By Debbi Wilgoren and Theola S. Labbe
Washington Post Staff Writers
Tuesday, November 1, 2005

America's mighty and meek converged on a historic black church in downtown Washington yesterday afternoon for a hand-clapping, arm-waving, tear-inducing tribute to Rosa Parks, the civil rights matriarch who died last week at age 92.

It was the final segment of a 20-hour memorial visit that drew an estimated 40,000 people to the U.S. Capitol Rotunda, where Parks's body, in a polished wood coffin, had lain in honor overnight.

Mourners filled the 2,500-seat sanctuary of Metropolitan African Methodist Episcopal Church to overflowing, and hundreds crowded onto sidewalks and into the auditorium of a nearby office building to hear or see broadcasts of the 2 1/2 -hour service. As those outside sang along with "Battle Hymn of the Republic" and "We Shall Overcome," their voices could be heard inside the red-brick church.

In his invocation, the Rev. Grainger Browning of Ebenezer AME Church in Prince George's County, linked Parks, a deaconess in the denomination, to a pantheon of black American heroes: Nat Turner, Ida B. Wells, W.E.B. Du Bois, Lorraine Hansberry, Mary Church Terrell, Martin Luther King Jr. and many others.

The one-time seamstress was lauded by U.S. senators and representatives, civil rights leaders and pastors, actress Cicely Tyson and Alabama-born Johnnie Carr, 94, a friend of Parks's for more than 80 years.

After the service, the coffin and Parks's family and friends were flown to Detroit, where a funeral and burial are scheduled for tomorrow. President Bush has ordered that flags at federal buildings be flown at half-staff that day.

Talk show host Oprah Winfrey and broadcast journalist Gwen Ifill, black women who have risen to the top of their professions, spoke of learning about Parks as children, long before they could comprehend the impact of what she had done.

Ifill, 50, called Parks "the kind of woman that I would spend the rest of my life trying to be. . . . The woman we want our daughters, and our sons, to grow up to be."

Winfrey, 51, recalled her father telling her "about this colored woman who refused to give up her seat on the bus. In my child's mind, I thought, 'She must be really big,' " Winfrey said, to laughter.

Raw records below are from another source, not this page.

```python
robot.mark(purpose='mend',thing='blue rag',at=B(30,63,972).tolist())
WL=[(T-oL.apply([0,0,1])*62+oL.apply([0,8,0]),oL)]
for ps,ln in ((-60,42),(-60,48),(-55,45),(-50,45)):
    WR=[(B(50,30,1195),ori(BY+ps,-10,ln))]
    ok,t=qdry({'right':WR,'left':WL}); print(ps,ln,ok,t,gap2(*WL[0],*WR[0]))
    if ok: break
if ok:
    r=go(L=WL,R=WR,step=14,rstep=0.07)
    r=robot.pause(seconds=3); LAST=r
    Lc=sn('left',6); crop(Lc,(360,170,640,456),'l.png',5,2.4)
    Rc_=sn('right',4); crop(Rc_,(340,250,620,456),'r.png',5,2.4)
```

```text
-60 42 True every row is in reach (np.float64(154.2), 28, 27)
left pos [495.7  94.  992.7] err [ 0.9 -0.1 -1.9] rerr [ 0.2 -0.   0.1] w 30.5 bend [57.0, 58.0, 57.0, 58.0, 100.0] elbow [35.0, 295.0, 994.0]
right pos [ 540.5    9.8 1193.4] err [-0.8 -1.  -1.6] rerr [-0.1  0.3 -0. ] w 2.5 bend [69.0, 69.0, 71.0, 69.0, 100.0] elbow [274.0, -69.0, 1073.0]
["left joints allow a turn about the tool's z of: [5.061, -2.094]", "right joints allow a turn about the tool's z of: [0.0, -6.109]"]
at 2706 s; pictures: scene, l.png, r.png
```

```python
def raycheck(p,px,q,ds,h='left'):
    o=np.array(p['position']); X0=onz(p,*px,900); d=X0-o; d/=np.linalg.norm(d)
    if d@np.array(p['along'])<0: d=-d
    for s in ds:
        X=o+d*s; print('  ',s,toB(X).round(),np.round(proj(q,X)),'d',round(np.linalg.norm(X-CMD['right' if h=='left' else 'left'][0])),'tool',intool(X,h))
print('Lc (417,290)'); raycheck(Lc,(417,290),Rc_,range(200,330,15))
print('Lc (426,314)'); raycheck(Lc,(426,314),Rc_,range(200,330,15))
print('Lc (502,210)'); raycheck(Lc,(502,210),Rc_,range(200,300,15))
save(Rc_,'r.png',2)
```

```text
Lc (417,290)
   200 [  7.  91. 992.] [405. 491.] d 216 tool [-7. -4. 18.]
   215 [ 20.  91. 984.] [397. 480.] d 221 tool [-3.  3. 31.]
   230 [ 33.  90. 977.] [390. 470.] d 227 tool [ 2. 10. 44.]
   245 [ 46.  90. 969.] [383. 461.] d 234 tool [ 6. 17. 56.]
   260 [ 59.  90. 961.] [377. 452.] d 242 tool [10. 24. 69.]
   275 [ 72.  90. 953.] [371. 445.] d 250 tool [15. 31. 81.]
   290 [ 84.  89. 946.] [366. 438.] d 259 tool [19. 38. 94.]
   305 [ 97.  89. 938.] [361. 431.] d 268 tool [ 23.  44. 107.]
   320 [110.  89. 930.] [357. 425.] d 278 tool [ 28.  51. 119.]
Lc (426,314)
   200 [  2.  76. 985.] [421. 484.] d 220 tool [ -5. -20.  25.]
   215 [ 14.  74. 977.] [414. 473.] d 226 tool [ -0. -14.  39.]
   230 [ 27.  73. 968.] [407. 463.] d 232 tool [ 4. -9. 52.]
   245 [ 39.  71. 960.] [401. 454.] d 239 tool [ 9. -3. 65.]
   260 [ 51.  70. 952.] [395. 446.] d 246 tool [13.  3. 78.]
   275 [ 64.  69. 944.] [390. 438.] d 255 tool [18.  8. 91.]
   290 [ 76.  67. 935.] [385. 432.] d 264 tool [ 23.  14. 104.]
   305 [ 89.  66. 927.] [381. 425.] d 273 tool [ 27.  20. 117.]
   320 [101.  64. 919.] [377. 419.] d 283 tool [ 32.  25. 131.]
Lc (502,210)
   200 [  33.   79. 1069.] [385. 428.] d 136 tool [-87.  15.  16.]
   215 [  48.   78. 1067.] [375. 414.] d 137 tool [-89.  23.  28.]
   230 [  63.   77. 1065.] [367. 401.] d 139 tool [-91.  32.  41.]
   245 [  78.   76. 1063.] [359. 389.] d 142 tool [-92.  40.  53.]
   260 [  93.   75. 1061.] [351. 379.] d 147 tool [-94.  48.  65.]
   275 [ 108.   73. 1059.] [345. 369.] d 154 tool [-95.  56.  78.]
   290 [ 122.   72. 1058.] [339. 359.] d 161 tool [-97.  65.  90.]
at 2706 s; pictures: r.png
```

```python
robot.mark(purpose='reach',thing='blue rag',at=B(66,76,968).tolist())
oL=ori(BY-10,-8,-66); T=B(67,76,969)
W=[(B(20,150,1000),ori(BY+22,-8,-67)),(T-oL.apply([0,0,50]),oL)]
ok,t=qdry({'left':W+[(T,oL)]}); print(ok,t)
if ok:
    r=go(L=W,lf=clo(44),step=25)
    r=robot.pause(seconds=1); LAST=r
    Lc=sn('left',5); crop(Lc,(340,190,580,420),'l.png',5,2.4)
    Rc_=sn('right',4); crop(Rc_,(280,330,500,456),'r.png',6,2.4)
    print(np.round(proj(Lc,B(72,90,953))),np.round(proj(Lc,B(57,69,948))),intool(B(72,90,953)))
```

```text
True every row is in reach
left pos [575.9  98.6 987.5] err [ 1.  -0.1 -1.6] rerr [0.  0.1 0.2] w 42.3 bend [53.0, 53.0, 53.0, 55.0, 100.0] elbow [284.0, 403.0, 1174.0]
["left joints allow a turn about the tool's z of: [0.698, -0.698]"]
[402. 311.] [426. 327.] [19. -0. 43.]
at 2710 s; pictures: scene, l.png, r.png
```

When she met the diminutive Parks years later, Winfrey added, "I said, 'Thank you. For myself and for every colored girl and every colored boy.'. . . I would not be standing here today, nor standing where I stand every day . . . had she not chosen to say we shall not -- we shall not -- be moved."

Del. Eleanor Holmes Norton (D-D.C.) -- who said Parks's refusal to give up her seat on a public bus to a white man in 1955 "led kids like me to do sit-ins" -- acted as mistress of ceremonies. D.C. Mayor Anthony A. Williams (D) was in the pews along with most of the D.C. Council, Maryland Lt. Gov. Michael S. Steele (R) and several other elected officials from the region.

Youths from a program Parks founded to teach later generations about the civil rights struggle walked slowly through the aisles, holding blown-up photos of Parks.

On this day, senior officials from the federal government-- Defense Secretary Donald H. Rumsfeld, Homeland Security Secretary Michael Chertoff, Labor Secretary Elaine L. Chao, Senate Majority Leader Bill Frist (R-Tenn.) and Minority Leader Harry M. Reid (D-Nev.) -- sat toward the back.

People began lining up outside the church at 8 a.m. while Parks's coffin was still in the Rotunda. They cheered for dignitaries, who arrived shortly after noon, such as Dorothy I. Height, president of the National Council of Negro Women, and again when they saw Parks's motorcade: security vehicles, a black hearse, a vintage Metro bus and three modern buses swathed in black bunting and filled with family and friends.

Members of the D.C. National Guard's honor guard eased the coffin from the hearse with gloved hands, and the crowd fell silent. Then a voice cried out, "Well done, Rosa!"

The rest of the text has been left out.